Corrodible frac plug 101 of FIGS. 10-11 includes a retention
mechanism 110 in the form of two slip rings 116, two cones 120, and
a mandrel 122. Corrodible frac plug 101 also includes a sealing
element 150.
[0092] Mandrel 122 defines a mandrel conduit 124, which also may be
referred to herein as a fluid conduit 186. Mandrel 122 further
includes two end caps 125 that are configured to selectively urge
slip rings 116 over cones 120 to expand the slip rings.
[0093] Retention mechanism 110 includes a plurality of engagement
structures 118 that are operatively affixed to and/or embedded in
slip ring 116. Slip rings 116 also include relief structures 180,
as illustrated in FIG. 11.
[0094] As illustrated in FIG. 10, a flow-control device 140 is
located within fluid conduit 186. Flow-control device 140 includes
a ball 144, a seat 146, and a ball retainer 148.
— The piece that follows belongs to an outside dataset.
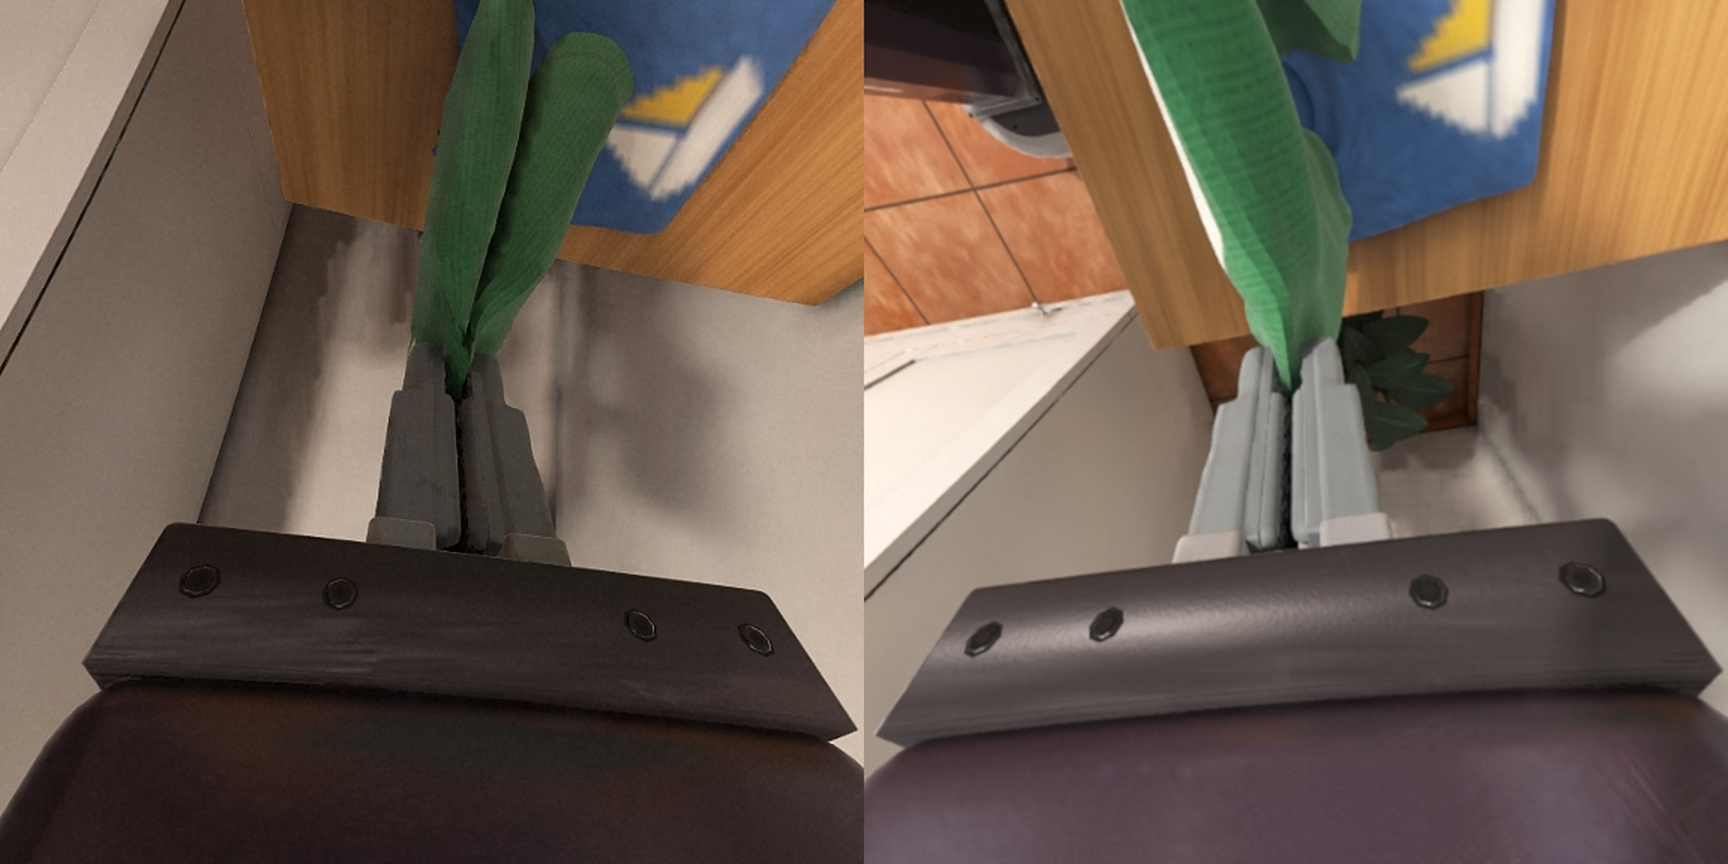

[0095] FIG. 12 is a flowchart depicting methods 200, according to
the present disclosure, of completing a hydrocarbon well that
extends within a subterranean formation. Methods 200 may include
positioning a corrodible frac plug within a wellbore conduit at 210
and/or retaining the corrodible frac plug within the wellbore
conduit at 220. Methods 200 include pressurizing a portion of the
wellbore conduit that is uphole from the corrodible frac plug at
230 and may include stimulating the subterranean formation at 240.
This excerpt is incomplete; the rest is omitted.